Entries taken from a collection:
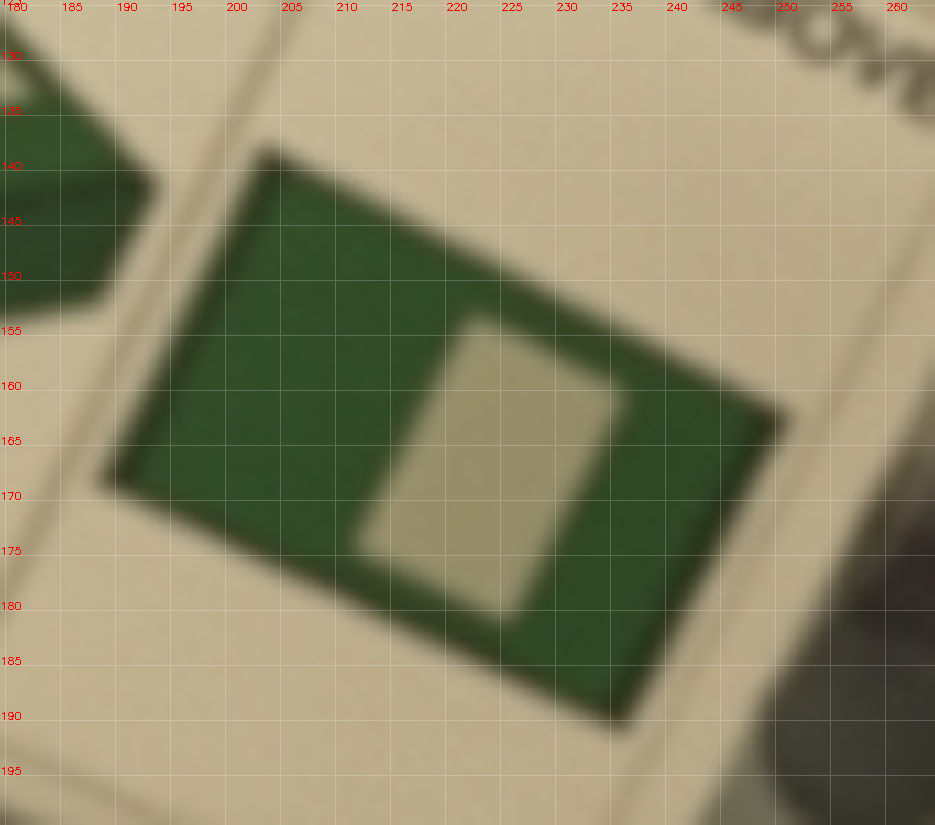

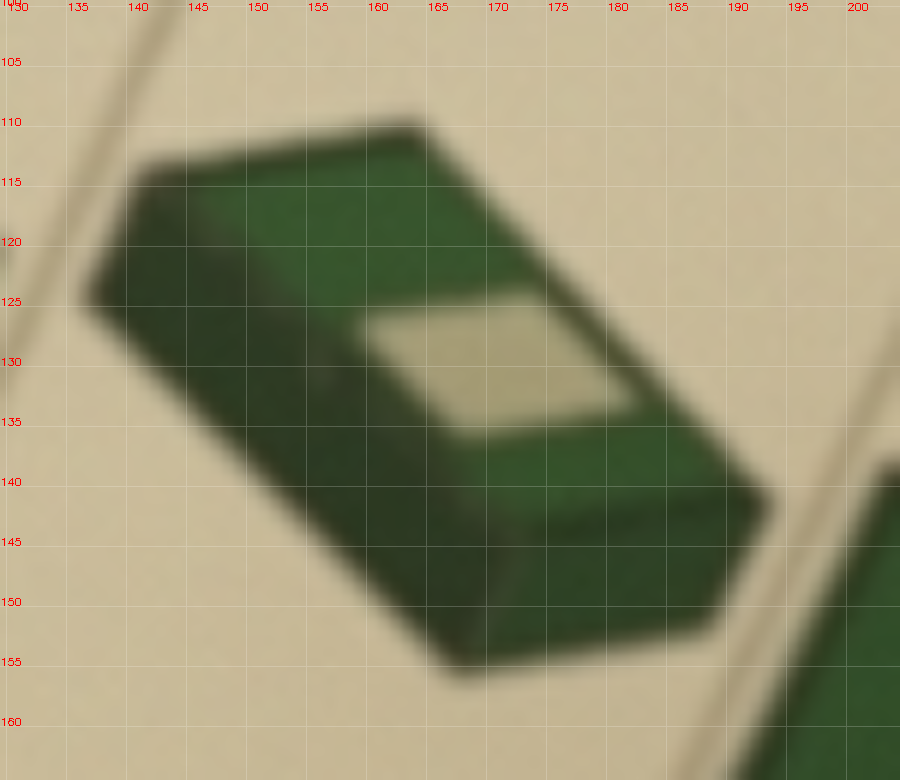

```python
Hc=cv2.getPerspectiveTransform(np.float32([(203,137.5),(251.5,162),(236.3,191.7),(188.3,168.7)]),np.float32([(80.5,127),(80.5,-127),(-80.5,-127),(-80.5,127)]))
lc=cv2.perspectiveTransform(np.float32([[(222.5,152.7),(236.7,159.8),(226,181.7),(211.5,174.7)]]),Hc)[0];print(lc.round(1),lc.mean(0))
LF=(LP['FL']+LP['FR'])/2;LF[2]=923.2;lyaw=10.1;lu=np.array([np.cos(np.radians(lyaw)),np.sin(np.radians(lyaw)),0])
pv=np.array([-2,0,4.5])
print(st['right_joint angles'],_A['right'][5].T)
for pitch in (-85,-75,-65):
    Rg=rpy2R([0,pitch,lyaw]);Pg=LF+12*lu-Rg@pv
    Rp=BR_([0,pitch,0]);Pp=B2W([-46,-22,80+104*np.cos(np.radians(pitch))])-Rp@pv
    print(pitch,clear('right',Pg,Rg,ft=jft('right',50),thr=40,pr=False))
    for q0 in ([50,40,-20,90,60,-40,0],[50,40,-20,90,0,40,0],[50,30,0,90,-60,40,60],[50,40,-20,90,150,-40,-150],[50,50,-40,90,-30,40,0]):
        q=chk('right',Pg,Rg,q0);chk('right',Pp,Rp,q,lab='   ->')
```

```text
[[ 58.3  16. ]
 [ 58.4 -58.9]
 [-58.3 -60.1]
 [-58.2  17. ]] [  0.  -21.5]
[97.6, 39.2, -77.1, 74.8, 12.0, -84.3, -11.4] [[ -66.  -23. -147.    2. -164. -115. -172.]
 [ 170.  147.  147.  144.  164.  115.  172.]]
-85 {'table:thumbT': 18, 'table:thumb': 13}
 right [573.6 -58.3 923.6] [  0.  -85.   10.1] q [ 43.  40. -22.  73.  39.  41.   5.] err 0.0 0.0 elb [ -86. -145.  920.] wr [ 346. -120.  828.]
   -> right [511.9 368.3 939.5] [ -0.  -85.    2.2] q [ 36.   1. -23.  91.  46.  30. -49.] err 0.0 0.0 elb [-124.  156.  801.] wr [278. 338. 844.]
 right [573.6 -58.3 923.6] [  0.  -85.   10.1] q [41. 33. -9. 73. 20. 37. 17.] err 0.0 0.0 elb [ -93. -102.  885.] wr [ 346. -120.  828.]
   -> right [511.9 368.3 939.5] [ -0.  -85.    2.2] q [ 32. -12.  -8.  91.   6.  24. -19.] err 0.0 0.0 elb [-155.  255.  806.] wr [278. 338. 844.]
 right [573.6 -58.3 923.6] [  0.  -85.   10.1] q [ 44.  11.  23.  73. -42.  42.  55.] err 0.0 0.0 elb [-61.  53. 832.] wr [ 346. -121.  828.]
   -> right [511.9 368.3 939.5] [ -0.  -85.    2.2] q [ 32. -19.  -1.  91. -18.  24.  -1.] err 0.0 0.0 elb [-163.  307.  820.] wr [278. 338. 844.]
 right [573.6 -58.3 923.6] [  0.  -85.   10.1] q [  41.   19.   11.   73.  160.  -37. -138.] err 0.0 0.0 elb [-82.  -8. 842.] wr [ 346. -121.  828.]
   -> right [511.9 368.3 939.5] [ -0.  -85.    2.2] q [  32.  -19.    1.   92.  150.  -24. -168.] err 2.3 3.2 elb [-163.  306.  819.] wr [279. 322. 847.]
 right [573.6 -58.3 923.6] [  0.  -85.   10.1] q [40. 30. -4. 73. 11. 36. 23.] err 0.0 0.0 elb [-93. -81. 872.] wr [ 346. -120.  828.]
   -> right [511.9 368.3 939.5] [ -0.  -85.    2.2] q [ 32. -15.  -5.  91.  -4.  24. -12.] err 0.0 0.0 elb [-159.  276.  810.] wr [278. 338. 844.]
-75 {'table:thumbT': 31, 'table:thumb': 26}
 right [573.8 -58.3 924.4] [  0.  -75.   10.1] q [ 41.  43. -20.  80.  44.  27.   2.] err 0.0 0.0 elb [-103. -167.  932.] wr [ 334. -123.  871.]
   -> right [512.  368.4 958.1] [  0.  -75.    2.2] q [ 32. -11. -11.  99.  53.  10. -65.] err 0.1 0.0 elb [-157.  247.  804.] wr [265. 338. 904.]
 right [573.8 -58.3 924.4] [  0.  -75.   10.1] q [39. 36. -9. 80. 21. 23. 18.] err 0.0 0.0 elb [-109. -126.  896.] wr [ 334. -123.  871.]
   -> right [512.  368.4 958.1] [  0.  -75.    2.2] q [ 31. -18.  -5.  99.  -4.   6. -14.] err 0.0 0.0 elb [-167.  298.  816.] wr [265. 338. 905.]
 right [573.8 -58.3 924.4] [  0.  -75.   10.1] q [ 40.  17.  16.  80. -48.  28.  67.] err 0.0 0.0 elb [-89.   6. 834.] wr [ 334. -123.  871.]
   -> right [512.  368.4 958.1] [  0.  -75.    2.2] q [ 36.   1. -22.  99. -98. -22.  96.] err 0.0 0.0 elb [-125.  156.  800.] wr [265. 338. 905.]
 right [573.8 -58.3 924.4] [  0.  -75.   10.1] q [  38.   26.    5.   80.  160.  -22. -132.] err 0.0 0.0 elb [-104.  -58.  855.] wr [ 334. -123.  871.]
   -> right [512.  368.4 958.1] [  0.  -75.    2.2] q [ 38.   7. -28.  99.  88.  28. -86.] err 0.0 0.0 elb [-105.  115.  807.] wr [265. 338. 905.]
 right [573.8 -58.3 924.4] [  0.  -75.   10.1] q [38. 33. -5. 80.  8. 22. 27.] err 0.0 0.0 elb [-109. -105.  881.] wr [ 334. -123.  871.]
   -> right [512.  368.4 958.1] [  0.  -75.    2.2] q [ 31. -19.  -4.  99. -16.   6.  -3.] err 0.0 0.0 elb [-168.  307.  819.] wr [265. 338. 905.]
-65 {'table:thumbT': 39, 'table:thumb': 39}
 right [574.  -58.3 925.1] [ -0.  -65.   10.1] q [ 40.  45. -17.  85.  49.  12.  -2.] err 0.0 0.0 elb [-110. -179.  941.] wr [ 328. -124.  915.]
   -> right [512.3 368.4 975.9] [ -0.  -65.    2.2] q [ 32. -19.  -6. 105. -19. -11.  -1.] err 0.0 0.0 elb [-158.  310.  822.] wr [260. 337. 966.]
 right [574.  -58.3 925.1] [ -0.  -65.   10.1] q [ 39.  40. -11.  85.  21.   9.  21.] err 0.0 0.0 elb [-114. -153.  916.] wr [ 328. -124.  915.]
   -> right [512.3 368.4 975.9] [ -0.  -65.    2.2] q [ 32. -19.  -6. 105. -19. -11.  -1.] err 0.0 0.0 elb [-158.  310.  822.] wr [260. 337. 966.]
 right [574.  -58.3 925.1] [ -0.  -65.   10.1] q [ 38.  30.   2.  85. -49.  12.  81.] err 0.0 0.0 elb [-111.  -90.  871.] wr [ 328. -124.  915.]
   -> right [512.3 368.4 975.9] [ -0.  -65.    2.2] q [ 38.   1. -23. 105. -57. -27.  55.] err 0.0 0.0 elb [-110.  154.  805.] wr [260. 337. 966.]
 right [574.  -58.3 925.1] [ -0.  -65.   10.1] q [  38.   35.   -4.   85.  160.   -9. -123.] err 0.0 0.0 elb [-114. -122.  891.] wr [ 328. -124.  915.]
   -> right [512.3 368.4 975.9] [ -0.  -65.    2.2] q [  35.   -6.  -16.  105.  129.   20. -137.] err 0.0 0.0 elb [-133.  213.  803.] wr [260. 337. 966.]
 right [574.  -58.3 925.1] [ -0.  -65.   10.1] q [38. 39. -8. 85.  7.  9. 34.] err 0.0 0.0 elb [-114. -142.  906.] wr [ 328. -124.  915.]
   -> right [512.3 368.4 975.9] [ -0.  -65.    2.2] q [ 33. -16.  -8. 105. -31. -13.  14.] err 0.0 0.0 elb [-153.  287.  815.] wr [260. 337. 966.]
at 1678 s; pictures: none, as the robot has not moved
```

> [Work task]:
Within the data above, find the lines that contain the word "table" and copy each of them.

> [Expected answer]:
-85 {'table:thumbT': 18, 'table:thumb': 13}
-75 {'table:thumbT': 31, 'table:thumb': 26}
-65 {'table:thumbT': 39, 'table:thumb': 39}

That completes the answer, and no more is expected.